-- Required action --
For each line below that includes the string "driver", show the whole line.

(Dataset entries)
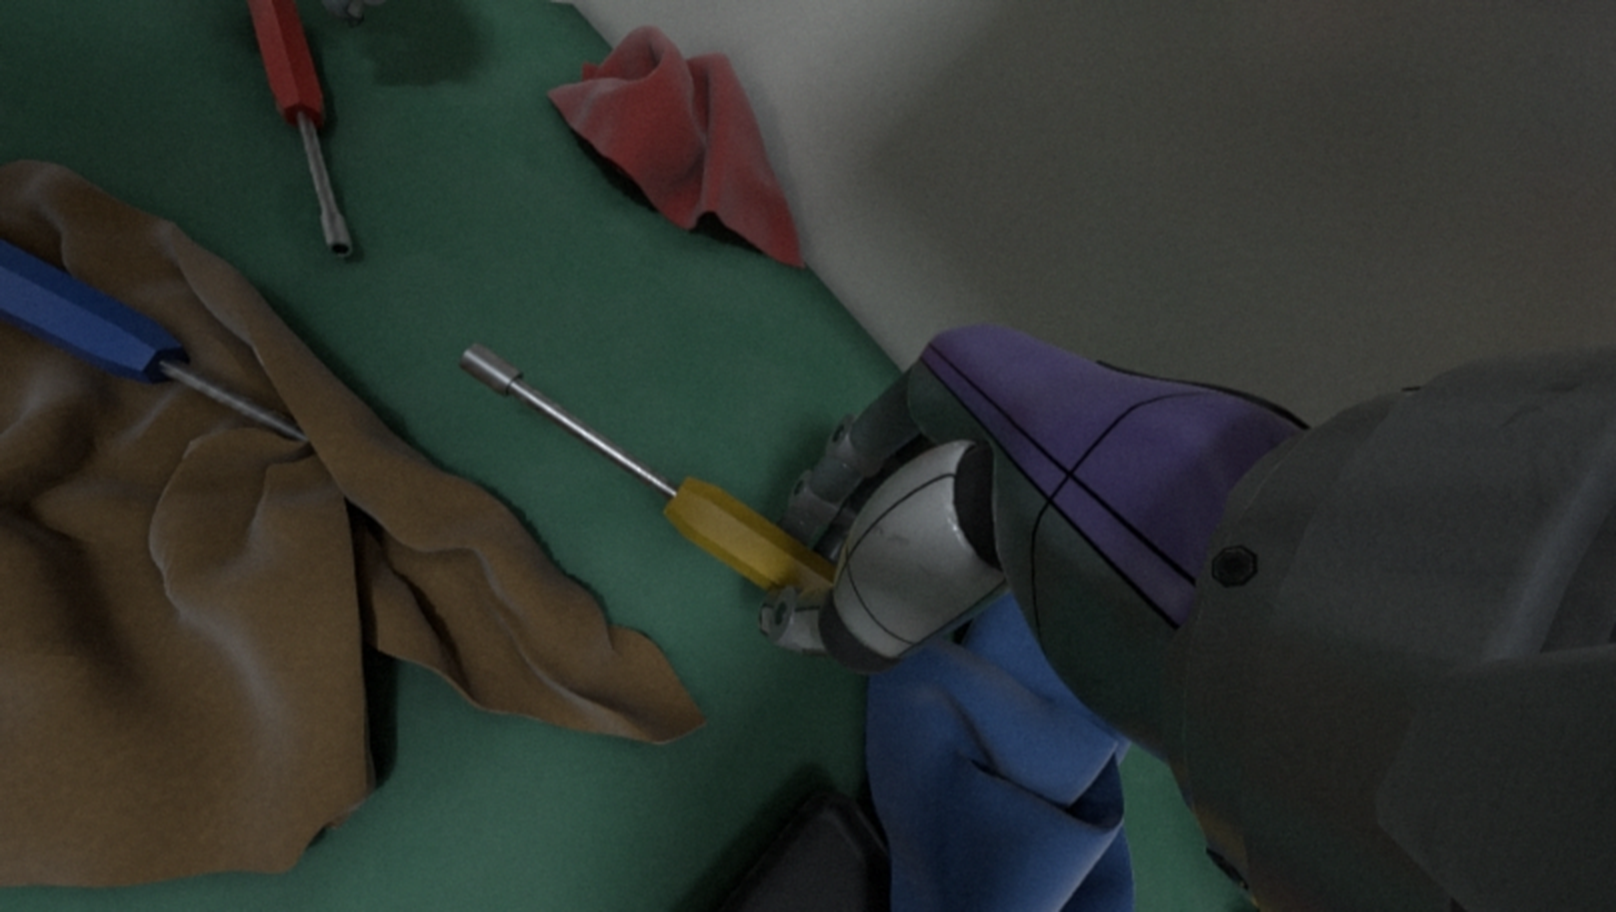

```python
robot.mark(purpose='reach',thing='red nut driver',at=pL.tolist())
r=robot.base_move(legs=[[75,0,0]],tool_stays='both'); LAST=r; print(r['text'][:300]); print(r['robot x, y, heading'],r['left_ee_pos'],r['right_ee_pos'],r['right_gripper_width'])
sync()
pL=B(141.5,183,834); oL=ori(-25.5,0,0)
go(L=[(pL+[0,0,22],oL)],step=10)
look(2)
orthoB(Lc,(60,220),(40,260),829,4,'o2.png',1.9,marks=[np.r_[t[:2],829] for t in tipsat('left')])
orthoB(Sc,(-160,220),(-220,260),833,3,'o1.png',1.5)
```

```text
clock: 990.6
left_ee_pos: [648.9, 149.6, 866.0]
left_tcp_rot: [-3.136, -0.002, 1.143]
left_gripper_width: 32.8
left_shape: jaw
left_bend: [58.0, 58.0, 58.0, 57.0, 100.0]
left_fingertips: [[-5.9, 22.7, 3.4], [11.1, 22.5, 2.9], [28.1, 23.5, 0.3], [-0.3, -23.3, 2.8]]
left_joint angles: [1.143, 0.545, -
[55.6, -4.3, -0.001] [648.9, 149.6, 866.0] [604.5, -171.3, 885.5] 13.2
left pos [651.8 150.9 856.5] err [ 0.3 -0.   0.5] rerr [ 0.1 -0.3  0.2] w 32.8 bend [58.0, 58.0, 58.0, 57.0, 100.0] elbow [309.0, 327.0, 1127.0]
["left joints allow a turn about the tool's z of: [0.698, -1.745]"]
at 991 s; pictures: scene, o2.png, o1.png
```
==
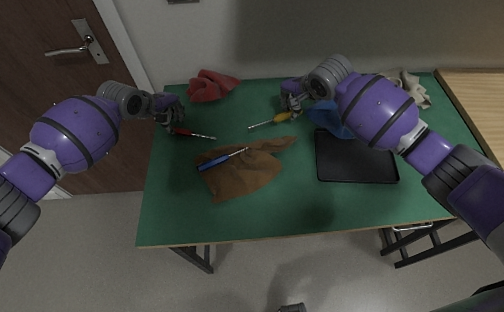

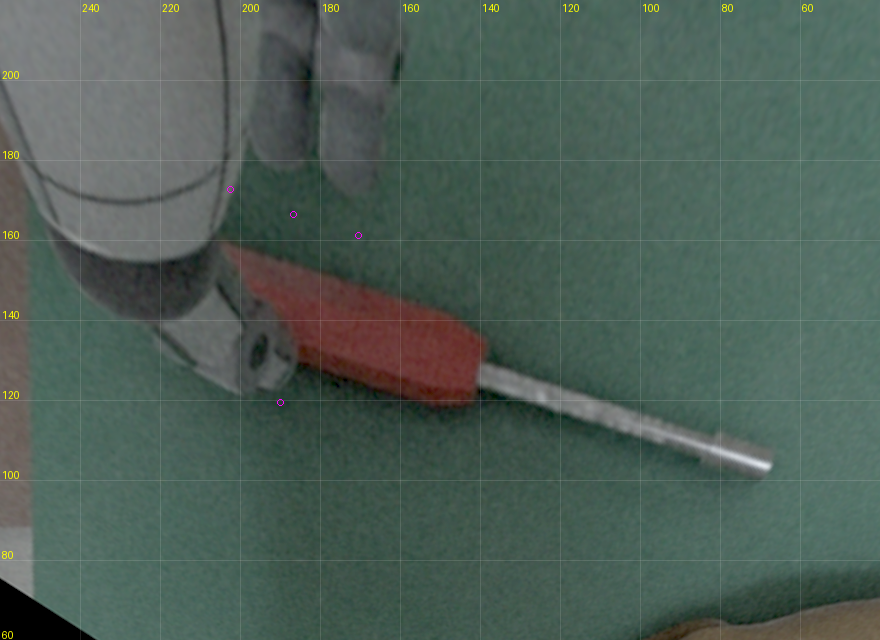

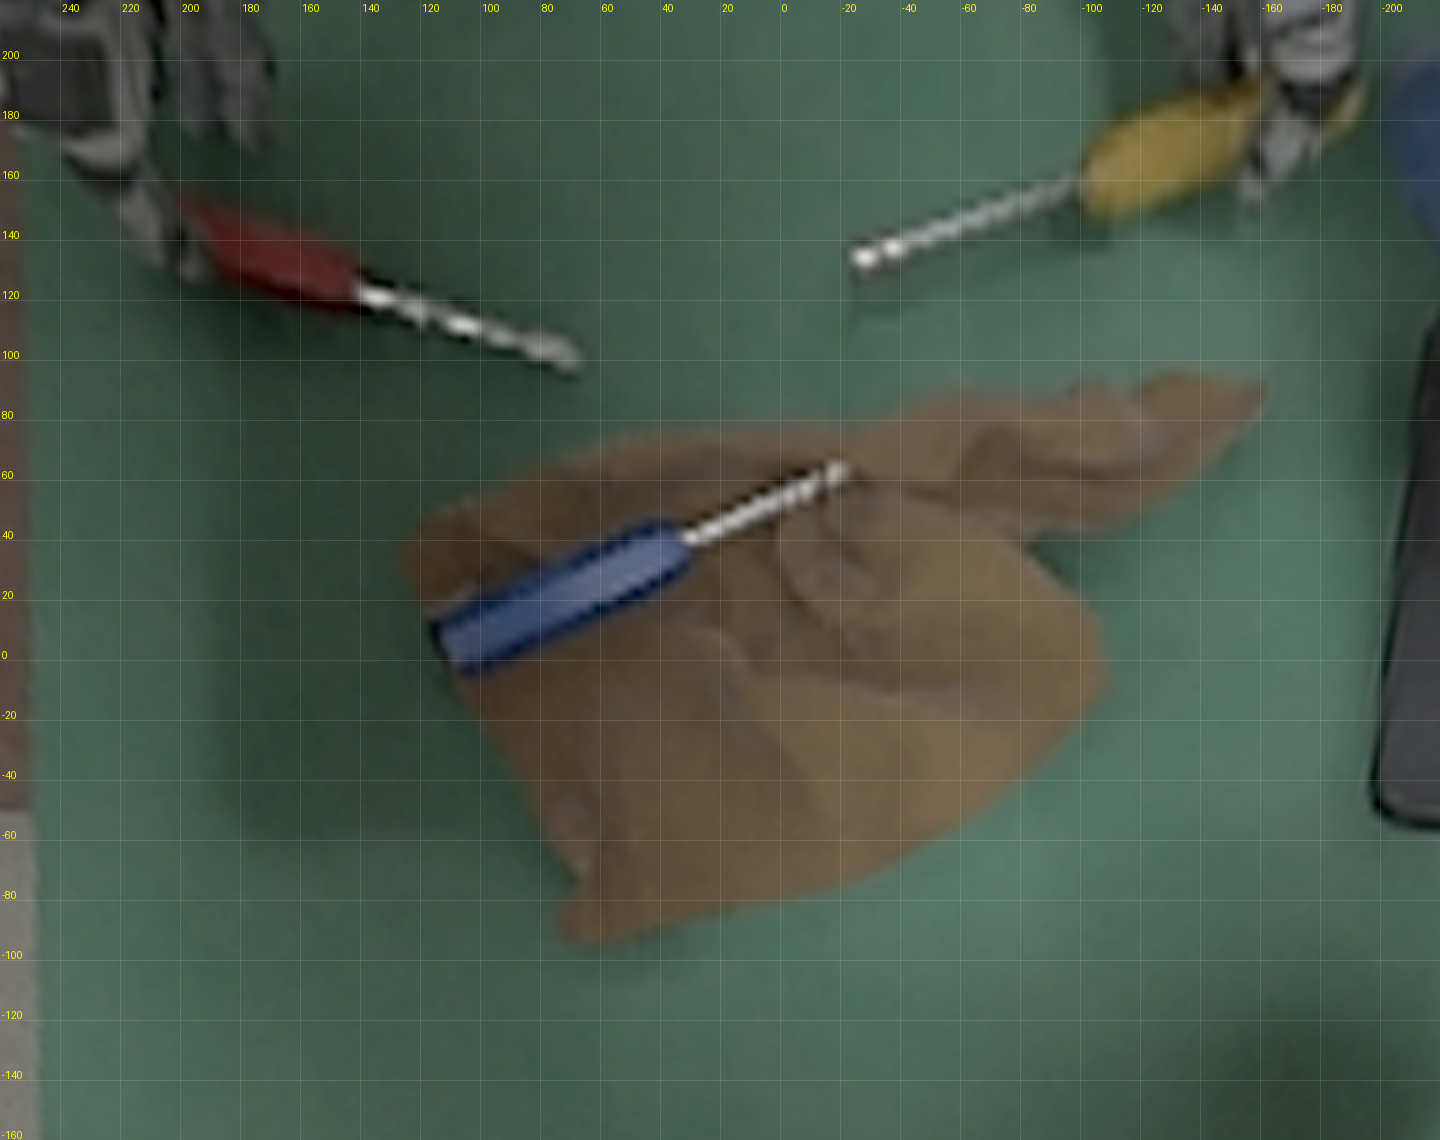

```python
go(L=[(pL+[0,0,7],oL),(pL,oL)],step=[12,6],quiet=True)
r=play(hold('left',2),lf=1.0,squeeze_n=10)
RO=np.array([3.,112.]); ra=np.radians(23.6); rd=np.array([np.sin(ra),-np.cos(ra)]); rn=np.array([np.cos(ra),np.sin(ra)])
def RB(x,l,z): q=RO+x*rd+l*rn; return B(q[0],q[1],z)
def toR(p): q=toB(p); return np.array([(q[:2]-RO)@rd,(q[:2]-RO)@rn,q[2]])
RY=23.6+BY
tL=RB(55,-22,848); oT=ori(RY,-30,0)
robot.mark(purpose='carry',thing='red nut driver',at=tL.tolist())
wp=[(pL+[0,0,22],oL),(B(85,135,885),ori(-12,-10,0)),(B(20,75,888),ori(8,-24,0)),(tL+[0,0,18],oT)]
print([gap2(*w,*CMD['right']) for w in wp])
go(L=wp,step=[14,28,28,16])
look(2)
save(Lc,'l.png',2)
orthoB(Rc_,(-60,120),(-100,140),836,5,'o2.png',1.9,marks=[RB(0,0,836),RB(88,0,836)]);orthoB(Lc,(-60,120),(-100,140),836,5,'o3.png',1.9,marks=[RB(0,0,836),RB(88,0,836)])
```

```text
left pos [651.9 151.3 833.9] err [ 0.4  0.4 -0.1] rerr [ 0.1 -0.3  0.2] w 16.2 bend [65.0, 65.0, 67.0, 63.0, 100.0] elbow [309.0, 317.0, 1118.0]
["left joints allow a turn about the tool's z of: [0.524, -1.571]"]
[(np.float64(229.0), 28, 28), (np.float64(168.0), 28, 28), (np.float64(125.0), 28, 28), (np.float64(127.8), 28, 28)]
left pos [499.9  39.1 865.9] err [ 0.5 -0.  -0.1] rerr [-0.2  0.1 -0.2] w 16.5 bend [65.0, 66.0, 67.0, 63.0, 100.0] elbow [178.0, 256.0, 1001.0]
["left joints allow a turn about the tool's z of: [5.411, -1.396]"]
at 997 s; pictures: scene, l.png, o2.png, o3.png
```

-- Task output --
robot.mark(purpose='reach',thing='red nut driver',at=pL.tolist())
robot.mark(purpose='carry',thing='red nut driver',at=tL.tolist())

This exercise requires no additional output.